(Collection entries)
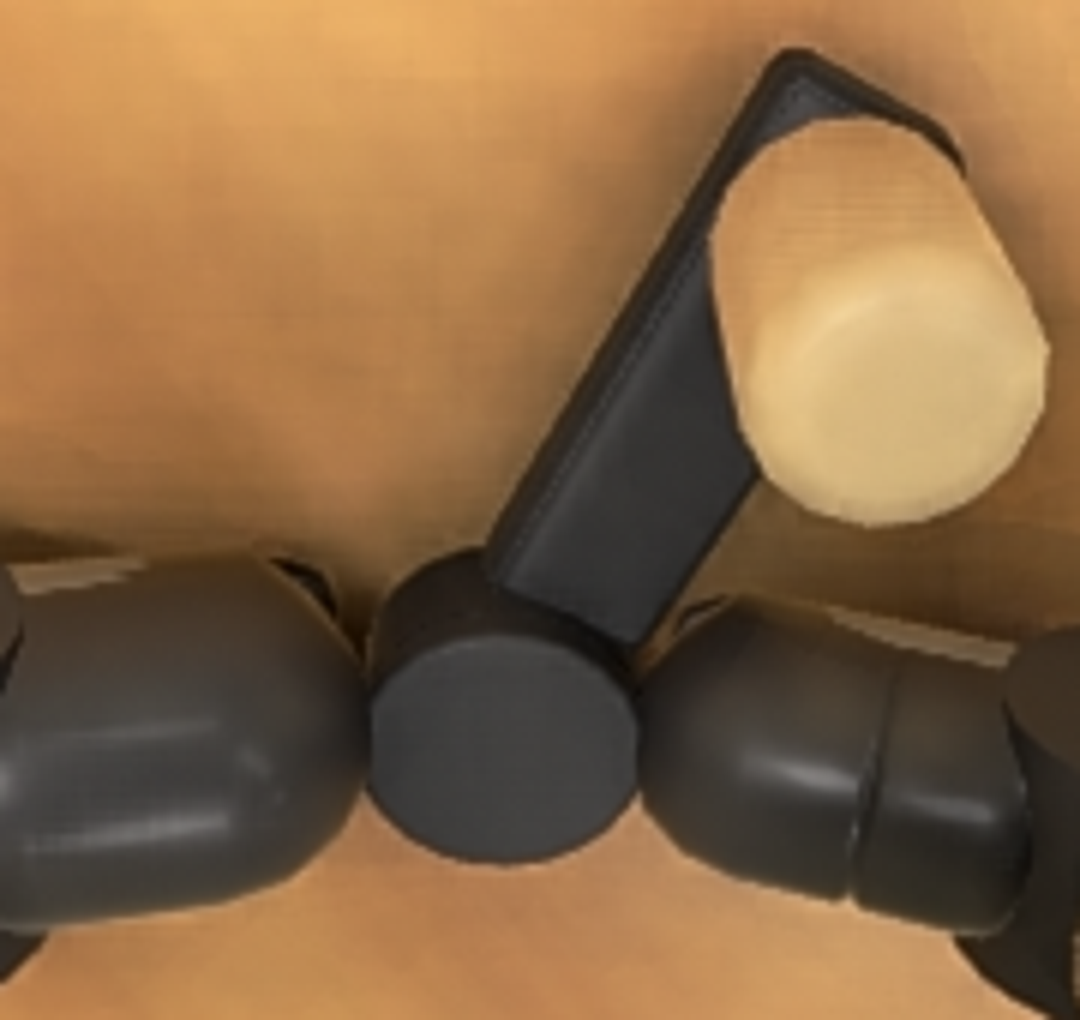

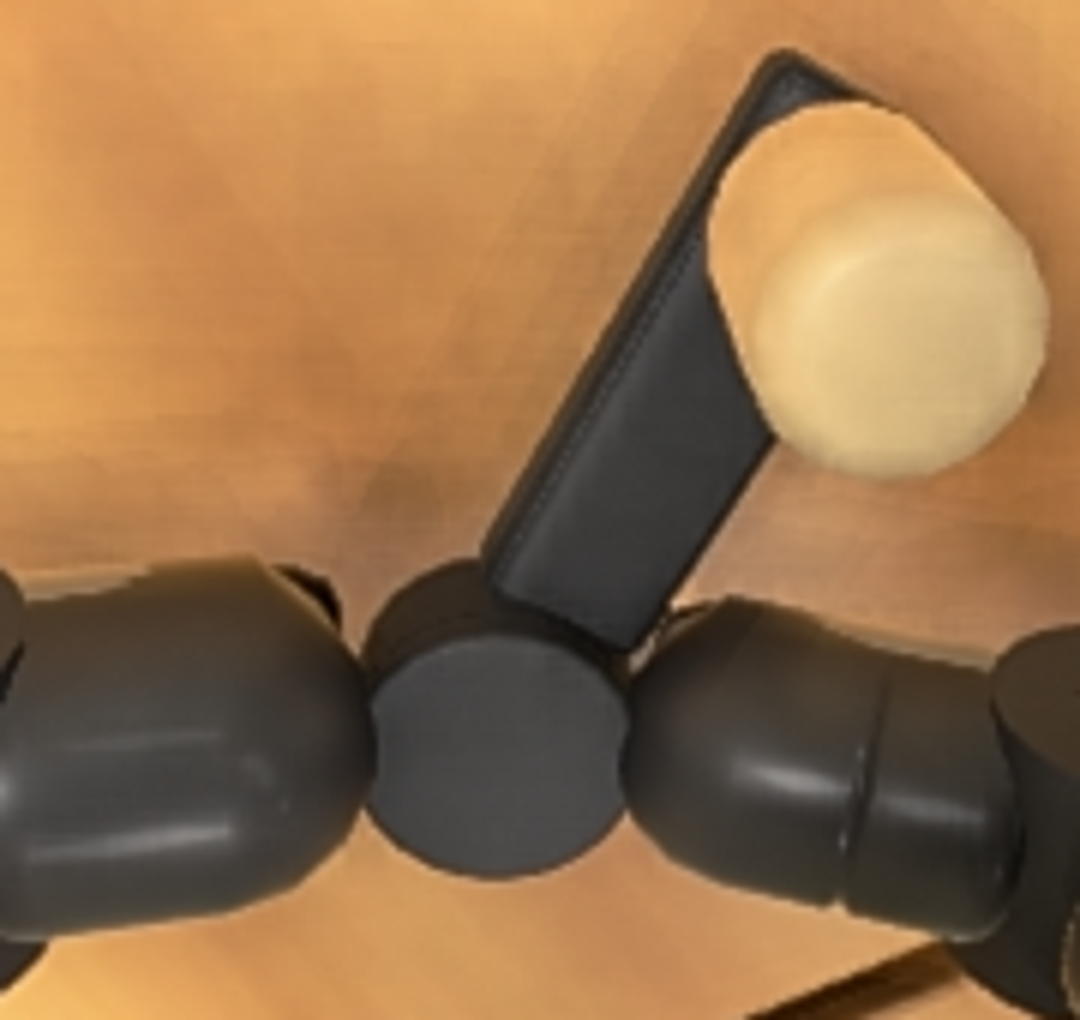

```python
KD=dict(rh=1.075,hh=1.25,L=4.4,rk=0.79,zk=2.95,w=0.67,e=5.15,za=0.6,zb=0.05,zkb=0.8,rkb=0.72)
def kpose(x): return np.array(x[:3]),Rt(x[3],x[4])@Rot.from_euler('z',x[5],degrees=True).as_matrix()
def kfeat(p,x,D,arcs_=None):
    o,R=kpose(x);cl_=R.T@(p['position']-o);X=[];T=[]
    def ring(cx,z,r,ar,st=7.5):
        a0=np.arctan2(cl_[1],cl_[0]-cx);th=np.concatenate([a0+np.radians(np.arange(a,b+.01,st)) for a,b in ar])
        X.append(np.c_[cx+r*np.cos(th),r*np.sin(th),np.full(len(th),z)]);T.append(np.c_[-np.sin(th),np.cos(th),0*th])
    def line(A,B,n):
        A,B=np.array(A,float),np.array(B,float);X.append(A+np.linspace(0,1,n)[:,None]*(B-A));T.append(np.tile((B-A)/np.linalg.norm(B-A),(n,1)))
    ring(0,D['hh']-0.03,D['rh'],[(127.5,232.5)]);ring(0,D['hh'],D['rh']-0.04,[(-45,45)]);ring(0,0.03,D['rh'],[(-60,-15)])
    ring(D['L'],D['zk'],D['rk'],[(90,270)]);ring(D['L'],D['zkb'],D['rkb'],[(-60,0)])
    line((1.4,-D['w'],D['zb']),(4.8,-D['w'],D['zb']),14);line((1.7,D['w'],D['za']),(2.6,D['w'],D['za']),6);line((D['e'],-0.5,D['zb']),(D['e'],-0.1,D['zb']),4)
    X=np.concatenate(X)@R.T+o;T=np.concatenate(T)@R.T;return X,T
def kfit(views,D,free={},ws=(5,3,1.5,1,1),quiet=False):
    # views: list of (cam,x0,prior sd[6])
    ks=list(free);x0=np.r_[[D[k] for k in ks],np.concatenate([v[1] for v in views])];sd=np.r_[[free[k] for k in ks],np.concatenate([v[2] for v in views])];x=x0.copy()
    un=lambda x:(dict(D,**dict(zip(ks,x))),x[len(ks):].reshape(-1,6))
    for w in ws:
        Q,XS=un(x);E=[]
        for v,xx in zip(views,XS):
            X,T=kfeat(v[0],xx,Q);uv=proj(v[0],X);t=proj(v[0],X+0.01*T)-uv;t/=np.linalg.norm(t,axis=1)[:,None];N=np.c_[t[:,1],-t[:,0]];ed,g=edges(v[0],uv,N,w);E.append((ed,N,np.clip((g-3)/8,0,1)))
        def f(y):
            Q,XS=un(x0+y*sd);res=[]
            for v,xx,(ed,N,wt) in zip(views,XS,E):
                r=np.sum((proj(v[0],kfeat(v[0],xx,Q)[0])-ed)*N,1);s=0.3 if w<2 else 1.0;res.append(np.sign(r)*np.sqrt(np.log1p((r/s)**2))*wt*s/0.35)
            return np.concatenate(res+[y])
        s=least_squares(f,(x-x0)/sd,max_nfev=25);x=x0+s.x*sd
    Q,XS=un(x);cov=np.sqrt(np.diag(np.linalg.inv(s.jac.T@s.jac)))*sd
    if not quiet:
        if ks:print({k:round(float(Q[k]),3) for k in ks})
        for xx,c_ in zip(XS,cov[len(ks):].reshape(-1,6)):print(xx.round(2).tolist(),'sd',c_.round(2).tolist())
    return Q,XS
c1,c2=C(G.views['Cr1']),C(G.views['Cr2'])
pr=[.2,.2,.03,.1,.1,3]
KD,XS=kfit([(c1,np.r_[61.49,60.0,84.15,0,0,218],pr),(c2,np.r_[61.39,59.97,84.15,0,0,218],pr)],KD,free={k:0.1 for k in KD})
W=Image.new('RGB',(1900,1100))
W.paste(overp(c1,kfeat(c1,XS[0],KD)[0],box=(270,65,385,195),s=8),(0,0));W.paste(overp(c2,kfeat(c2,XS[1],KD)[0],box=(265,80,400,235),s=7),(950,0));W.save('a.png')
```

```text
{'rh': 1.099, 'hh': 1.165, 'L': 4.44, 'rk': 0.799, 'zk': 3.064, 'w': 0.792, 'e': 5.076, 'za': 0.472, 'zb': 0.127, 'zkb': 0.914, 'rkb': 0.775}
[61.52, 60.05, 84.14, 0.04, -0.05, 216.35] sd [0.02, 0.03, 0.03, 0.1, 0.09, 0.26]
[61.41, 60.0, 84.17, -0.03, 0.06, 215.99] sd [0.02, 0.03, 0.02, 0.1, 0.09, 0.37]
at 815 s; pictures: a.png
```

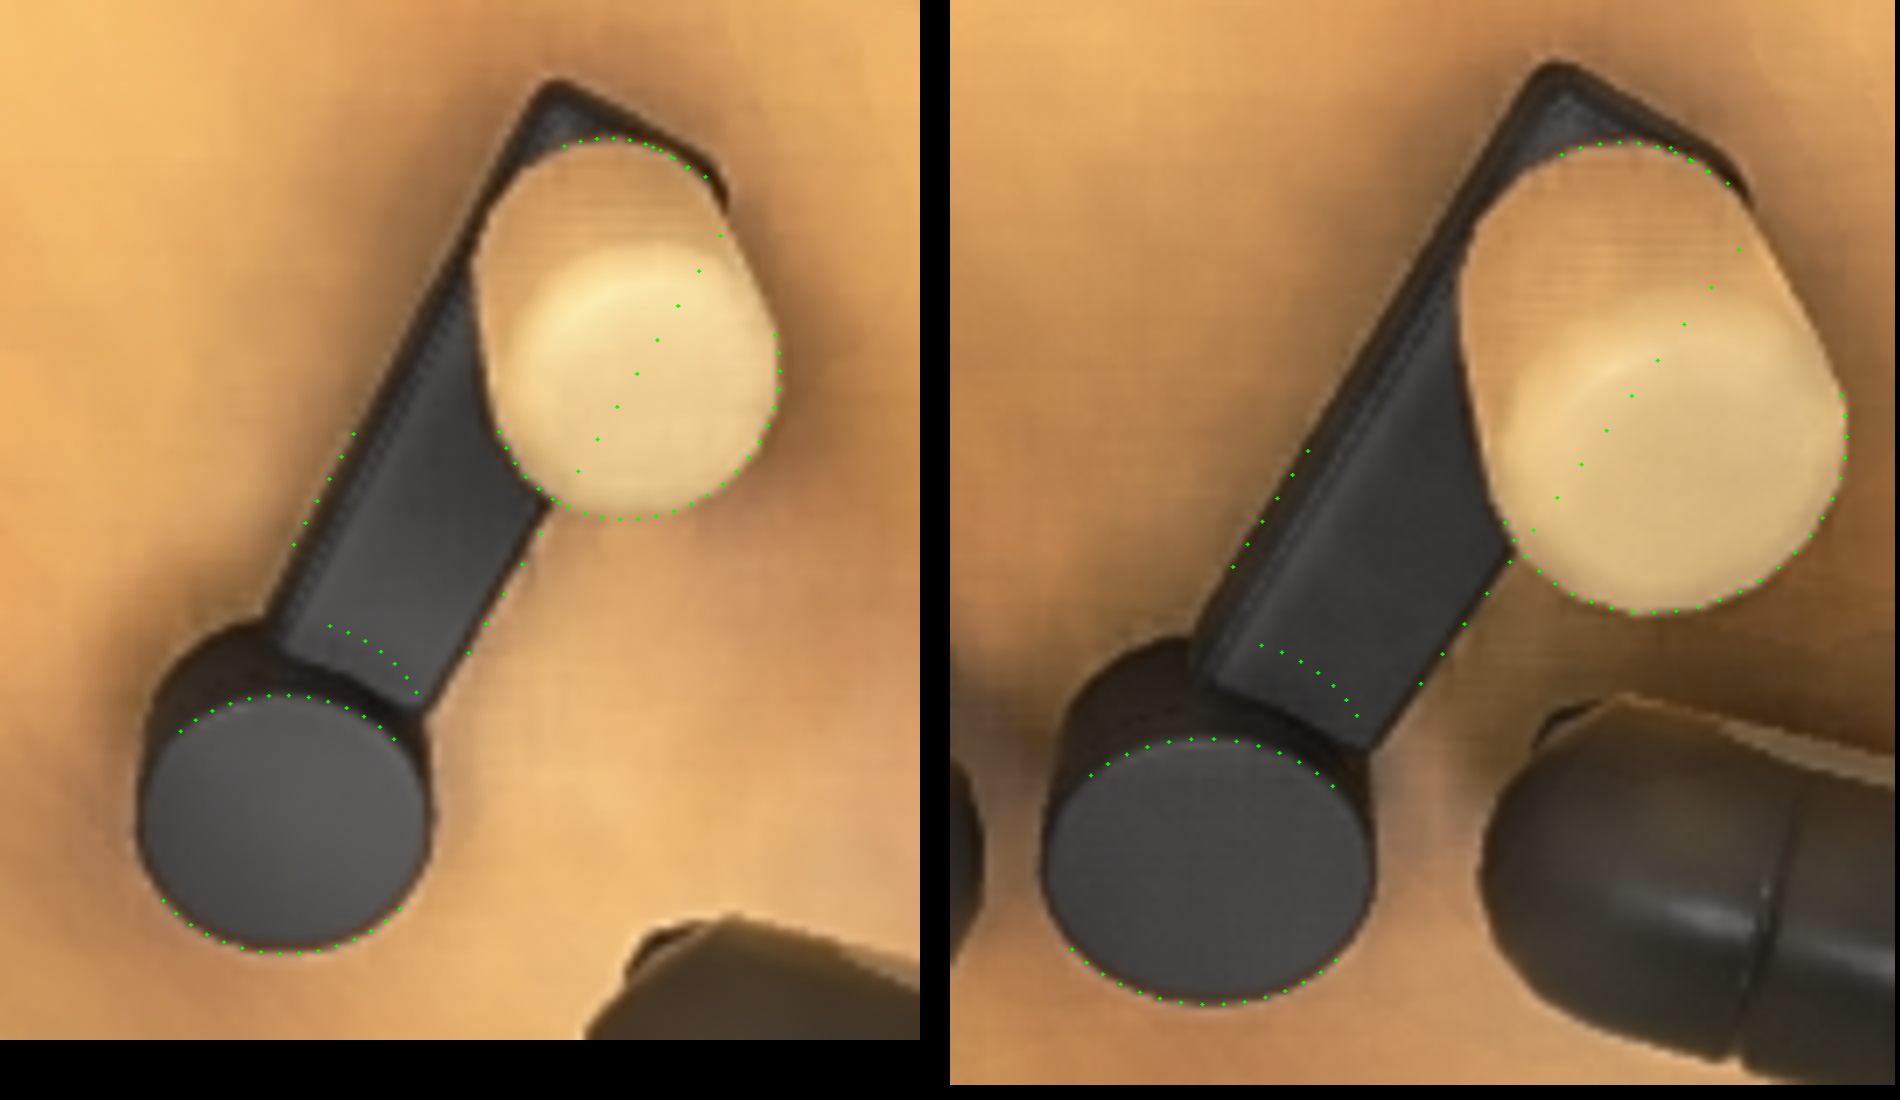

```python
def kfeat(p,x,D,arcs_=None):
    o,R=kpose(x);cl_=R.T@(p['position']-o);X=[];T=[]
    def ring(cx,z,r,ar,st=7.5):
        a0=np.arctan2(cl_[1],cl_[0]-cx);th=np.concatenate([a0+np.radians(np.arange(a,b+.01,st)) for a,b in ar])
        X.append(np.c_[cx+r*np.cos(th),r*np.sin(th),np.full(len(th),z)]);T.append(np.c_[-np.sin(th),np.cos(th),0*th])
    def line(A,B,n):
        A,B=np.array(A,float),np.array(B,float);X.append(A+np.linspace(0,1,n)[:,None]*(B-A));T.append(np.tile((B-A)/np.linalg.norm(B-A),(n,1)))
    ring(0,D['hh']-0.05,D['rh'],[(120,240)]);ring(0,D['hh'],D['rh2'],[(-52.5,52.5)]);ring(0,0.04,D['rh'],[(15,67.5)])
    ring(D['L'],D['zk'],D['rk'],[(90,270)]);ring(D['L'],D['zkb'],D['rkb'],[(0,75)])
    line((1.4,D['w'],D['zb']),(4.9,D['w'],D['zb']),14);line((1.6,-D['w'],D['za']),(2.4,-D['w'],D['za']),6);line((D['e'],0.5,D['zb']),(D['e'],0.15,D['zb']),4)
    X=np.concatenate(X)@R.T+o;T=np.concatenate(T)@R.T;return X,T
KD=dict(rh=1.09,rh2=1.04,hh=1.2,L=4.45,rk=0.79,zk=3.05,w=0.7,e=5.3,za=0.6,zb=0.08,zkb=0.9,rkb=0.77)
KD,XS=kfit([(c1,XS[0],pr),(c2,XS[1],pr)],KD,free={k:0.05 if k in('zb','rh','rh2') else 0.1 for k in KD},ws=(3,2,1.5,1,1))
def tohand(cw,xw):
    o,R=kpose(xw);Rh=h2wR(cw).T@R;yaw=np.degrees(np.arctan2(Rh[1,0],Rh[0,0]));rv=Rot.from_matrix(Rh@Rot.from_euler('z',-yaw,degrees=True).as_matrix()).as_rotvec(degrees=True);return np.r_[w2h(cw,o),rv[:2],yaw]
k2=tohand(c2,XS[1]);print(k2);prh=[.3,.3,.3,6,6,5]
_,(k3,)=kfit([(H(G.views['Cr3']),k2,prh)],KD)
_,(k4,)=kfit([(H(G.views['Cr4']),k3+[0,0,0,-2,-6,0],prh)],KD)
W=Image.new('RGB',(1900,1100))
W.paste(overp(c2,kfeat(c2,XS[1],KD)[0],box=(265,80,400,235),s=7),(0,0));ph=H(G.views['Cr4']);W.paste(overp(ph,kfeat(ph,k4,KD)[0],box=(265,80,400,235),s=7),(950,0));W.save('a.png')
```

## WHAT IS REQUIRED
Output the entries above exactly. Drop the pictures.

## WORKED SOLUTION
```python
KD=dict(rh=1.075,hh=1.25,L=4.4,rk=0.79,zk=2.95,w=0.67,e=5.15,za=0.6,zb=0.05,zkb=0.8,rkb=0.72)
def kpose(x): return np.array(x[:3]),Rt(x[3],x[4])@Rot.from_euler('z',x[5],degrees=True).as_matrix()
def kfeat(p,x,D,arcs_=None):
    o,R=kpose(x);cl_=R.T@(p['position']-o);X=[];T=[]
    def ring(cx,z,r,ar,st=7.5):
        a0=np.arctan2(cl_[1],cl_[0]-cx);th=np.concatenate([a0+np.radians(np.arange(a,b+.01,st)) for a,b in ar])
        X.append(np.c_[cx+r*np.cos(th),r*np.sin(th),np.full(len(th),z)]);T.append(np.c_[-np.sin(th),np.cos(th),0*th])
    def line(A,B,n):
        A,B=np.array(A,float),np.array(B,float);X.append(A+np.linspace(0,1,n)[:,None]*(B-A));T.append(np.tile((B-A)/np.linalg.norm(B-A),(n,1)))
    ring(0,D['hh']-0.03,D['rh'],[(127.5,232.5)]);ring(0,D['hh'],D['rh']-0.04,[(-45,45)]);ring(0,0.03,D['rh'],[(-60,-15)])
    ring(D['L'],D['zk'],D['rk'],[(90,270)]);ring(D['L'],D['zkb'],D['rkb'],[(-60,0)])
    line((1.4,-D['w'],D['zb']),(4.8,-D['w'],D['zb']),14);line((1.7,D['w'],D['za']),(2.6,D['w'],D['za']),6);line((D['e'],-0.5,D['zb']),(D['e'],-0.1,D['zb']),4)
    X=np.concatenate(X)@R.T+o;T=np.concatenate(T)@R.T;return X,T
def kfit(views,D,free={},ws=(5,3,1.5,1,1),quiet=False):
    # views: list of (cam,x0,prior sd[6])
    ks=list(free);x0=np.r_[[D[k] for k in ks],np.concatenate([v[1] for v in views])];sd=np.r_[[free[k] for k in ks],np.concatenate([v[2] for v in views])];x=x0.copy()
    un=lambda x:(dict(D,**dict(zip(ks,x))),x[len(ks):].reshape(-1,6))
    for w in ws:
        Q,XS=un(x);E=[]
        for v,xx in zip(views,XS):
            X,T=kfeat(v[0],xx,Q);uv=proj(v[0],X);t=proj(v[0],X+0.01*T)-uv;t/=np.linalg.norm(t,axis=1)[:,None];N=np.c_[t[:,1],-t[:,0]];ed,g=edges(v[0],uv,N,w);E.append((ed,N,np.clip((g-3)/8,0,1)))
        def f(y):
            Q,XS=un(x0+y*sd);res=[]
            for v,xx,(ed,N,wt) in zip(views,XS,E):
                r=np.sum((proj(v[0],kfeat(v[0],xx,Q)[0])-ed)*N,1);s=0.3 if w<2 else 1.0;res.append(np.sign(r)*np.sqrt(np.log1p((r/s)**2))*wt*s/0.35)
            return np.concatenate(res+[y])
        s=least_squares(f,(x-x0)/sd,max_nfev=25);x=x0+s.x*sd
    Q,XS=un(x);cov=np.sqrt(np.diag(np.linalg.inv(s.jac.T@s.jac)))*sd
    if not quiet:
        if ks:print({k:round(float(Q[k]),3) for k in ks})
        for xx,c_ in zip(XS,cov[len(ks):].reshape(-1,6)):print(xx.round(2).tolist(),'sd',c_.round(2).tolist())
    return Q,XS
c1,c2=C(G.views['Cr1']),C(G.views['Cr2'])
pr=[.2,.2,.03,.1,.1,3]
KD,XS=kfit([(c1,np.r_[61.49,60.0,84.15,0,0,218],pr),(c2,np.r_[61.39,59.97,84.15,0,0,218],pr)],KD,free={k:0.1 for k in KD})
W=Image.new('RGB',(1900,1100))
W.paste(overp(c1,kfeat(c1,XS[0],KD)[0],box=(270,65,385,195),s=8),(0,0));W.paste(overp(c2,kfeat(c2,XS[1],KD)[0],box=(265,80,400,235),s=7),(950,0));W.save('a.png')
```

```text
{'rh': 1.099, 'hh': 1.165, 'L': 4.44, 'rk': 0.799, 'zk': 3.064, 'w': 0.792, 'e': 5.076, 'za': 0.472, 'zb': 0.127, 'zkb': 0.914, 'rkb': 0.775}
[61.52, 60.05, 84.14, 0.04, -0.05, 216.35] sd [0.02, 0.03, 0.03, 0.1, 0.09, 0.26]
[61.41, 60.0, 84.17, -0.03, 0.06, 215.99] sd [0.02, 0.03, 0.02, 0.1, 0.09, 0.37]
at 815 s; pictures: a.png
```


```python
def kfeat(p,x,D,arcs_=None):
    o,R=kpose(x);cl_=R.T@(p['position']-o);X=[];T=[]
    def ring(cx,z,r,ar,st=7.5):
        a0=np.arctan2(cl_[1],cl_[0]-cx);th=np.concatenate([a0+np.radians(np.arange(a,b+.01,st)) for a,b in ar])
        X.append(np.c_[cx+r*np.cos(th),r*np.sin(th),np.full(len(th),z)]);T.append(np.c_[-np.sin(th),np.cos(th),0*th])
    def line(A,B,n):
        A,B=np.array(A,float),np.array(B,float);X.append(A+np.linspace(0,1,n)[:,None]*(B-A));T.append(np.tile((B-A)/np.linalg.norm(B-A),(n,1)))
    ring(0,D['hh']-0.05,D['rh'],[(120,240)]);ring(0,D['hh'],D['rh2'],[(-52.5,52.5)]);ring(0,0.04,D['rh'],[(15,67.5)])
    ring(D['L'],D['zk'],D['rk'],[(90,270)]);ring(D['L'],D['zkb'],D['rkb'],[(0,75)])
    line((1.4,D['w'],D['zb']),(4.9,D['w'],D['zb']),14);line((1.6,-D['w'],D['za']),(2.4,-D['w'],D['za']),6);line((D['e'],0.5,D['zb']),(D['e'],0.15,D['zb']),4)
    X=np.concatenate(X)@R.T+o;T=np.concatenate(T)@R.T;return X,T
KD=dict(rh=1.09,rh2=1.04,hh=1.2,L=4.45,rk=0.79,zk=3.05,w=0.7,e=5.3,za=0.6,zb=0.08,zkb=0.9,rkb=0.77)
KD,XS=kfit([(c1,XS[0],pr),(c2,XS[1],pr)],KD,free={k:0.05 if k in('zb','rh','rh2') else 0.1 for k in KD},ws=(3,2,1.5,1,1))
def tohand(cw,xw):
    o,R=kpose(xw);Rh=h2wR(cw).T@R;yaw=np.degrees(np.arctan2(Rh[1,0],Rh[0,0]));rv=Rot.from_matrix(Rh@Rot.from_euler('z',-yaw,degrees=True).as_matrix()).as_rotvec(degrees=True);return np.r_[w2h(cw,o),rv[:2],yaw]
k2=tohand(c2,XS[1]);print(k2);prh=[.3,.3,.3,6,6,5]
_,(k3,)=kfit([(H(G.views['Cr3']),k2,prh)],KD)
_,(k4,)=kfit([(H(G.views['Cr4']),k3+[0,0,0,-2,-6,0],prh)],KD)
W=Image.new('RGB',(1900,1100))
W.paste(overp(c2,kfeat(c2,XS[1],KD)[0],box=(265,80,400,235),s=7),(0,0));ph=H(G.views['Cr4']);W.paste(overp(ph,kfeat(ph,k4,KD)[0],box=(265,80,400,235),s=7),(950,0));W.save('a.png')
```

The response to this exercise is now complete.